Because of how hard it was to contribute to TFS, new initiatives have been created: OTX, OTBR, PyOT, SharpOT, Optimized TFS, among others...
At the same time every now and then we still had projects leaking and new bases being formed on top of those already improved projects.
This creates a mixture that is:
  • discouraging to every project maintainer to know their work is not being used or that they are doing it all alone.
  • discouraging to devs who don't know which initiative to support and where to start
  • bad for otadmins that don't know what to choose and where to get support
  • bad for otadmins don't know how they can contribute to the projects they use
  • bad for players because they have to deal with not updated and unstable servers

In each of the initiatives we had one aspect in where it diverged in both proposal and vision for future with TFS, and that's why they became their own projects at some point.
  • OTX: Wanted to include more custom systems that nearly every otadmin includes in their servers but would never be accepted in TFS because it is not "global tibia stuff". TFS could open a custom branch or ask people to include those systems as "optional" with default configuration in config Lua being set to "FALSE" so we would have the custom options there but whoever wants to do a global would have it as default.

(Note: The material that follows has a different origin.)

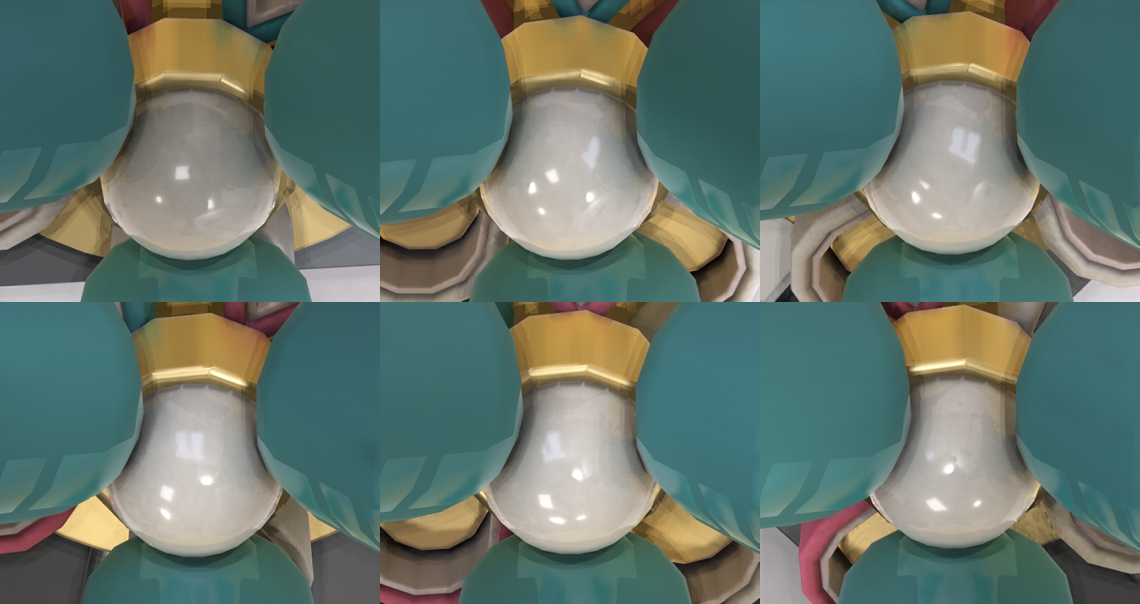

Because they were not open to this, a new project started.
  • OTBR: Wanted to simplify and improve the source code to include newest versions and features, regarding if that would break backwards compability
  • PyOT: Make a cleaner source and architecture using Python
  • SharpOt: Make a cleaner source and architecture using C#
  • Optimized TFS: Now this is possibly the best project we had in this community since I joined it and I could never thank @fabian766 enough for driving it. The goal was to rework the source entirely to optimize it to the fullest, regardless of breaking backwards compability.

You see, TFS has been for years rejecting contributions because it would "break compability with previous TFS versions" but dragging this anchor that is the support to previous versions has its own costs.
1. It's hard to keep updating it thinking about how servers of TFS 0.2 will be affected. Honestly we should break compatibility every now and then to force people to get their bases updated, otherwise regardless of how much work we put into development and fixing things it will never reach end users.
2. The code is a spaguetti of conditions to handle every single version of tibia and tfs.

Now recently they finally moved to the latest tibia protocol, breaking (FINALY!!) the backwards compability. There isn't much of us around and splitting efforts between two bases (or branches in this case) is still BAD in essence, but at least it shows an evolution from their side that they didn't wanted to risk before.


Now, to your question, which base to choose between TFS and OtBR?


And the right answer is: BOTH!
Despite all the fights betweens devs, both projects have their value and what you see in reality is that both still feed from each other.
As @skulls pointed out, the very essence and architecture of both bases are the same and they share common issues. Being it open source, when we see a critical issue being fixed in one of them, we don't even need to communicate, the other part will propose the correction in their supporting base as well.

Now, I'm personally closer to the OTBR team and I sense that they work in a better format (discussing between actually doing things, having a clear definition of roadmap and what is the future they want to achieve). Can it be because I'm closer to OTBR folks and I don't see the side of how TFS devs are doing this? Of course!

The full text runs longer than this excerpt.